How to use this in a decision meeting
A 10 minute structure:
- Score DQ for the inputs used in the meeting. [3][4]
- List assumptions and compute AL. [2]
- Run scenarios and compute OV. [5]
- Stress test sensitivity for 1–3 key inputs and compute SN. [6]
- Decide the action:
- commit and monitor,
- stage and add guardrails,
- or run a test that reduces the dominant risk component first.
This shifts the conversation from “do we have enough data?” to “where is uncertainty concentrated and how do we reduce exposure?”
References
[1] ISO. (2018). The new ISO 31000 keeps risk management simple (risk defined as “the effect of uncertainty on objectives”).
[2] UT Austin Executive Education.
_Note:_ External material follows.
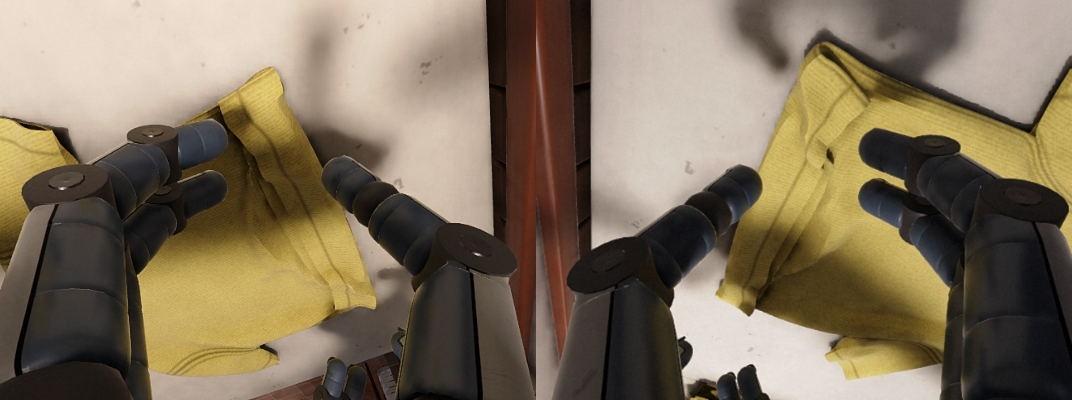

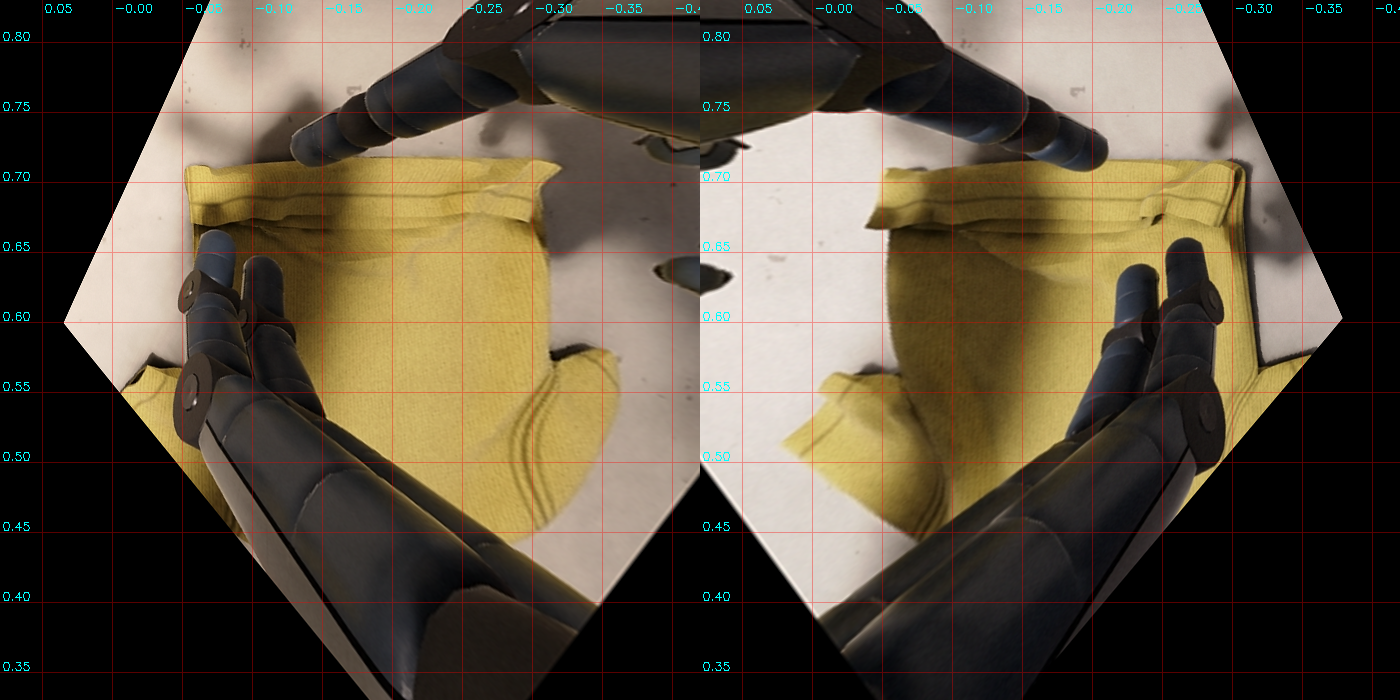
Strategic decision making and decision quality (decisions should not be judged by outcome; focus on inputs such as framing and alternatives).
[3] UK Government. (2021). Meet the data quality dimensions (accuracy, completeness, timeliness, validity, consistency, uniqueness).
[4] UK Government. (2020). The Government Data Quality Framework (focus on assessing and improving input data quality).
[5] Damodaran, A. (NYU Stern). Scenario analysis, decision trees and simulations (scenario based valuation logic and interpretation).
[6] Saltelli, A. et al. (2008). Global Sensitivity Analysis: The Primer (purpose of sensitivity analysis and attribution of uncertainty).
[7] JCGM. (2008). Evaluation of measurement data, Supplement 1 to the GUM: Propagation of distributions using a Monte Carlo method (JCGM 101:2008).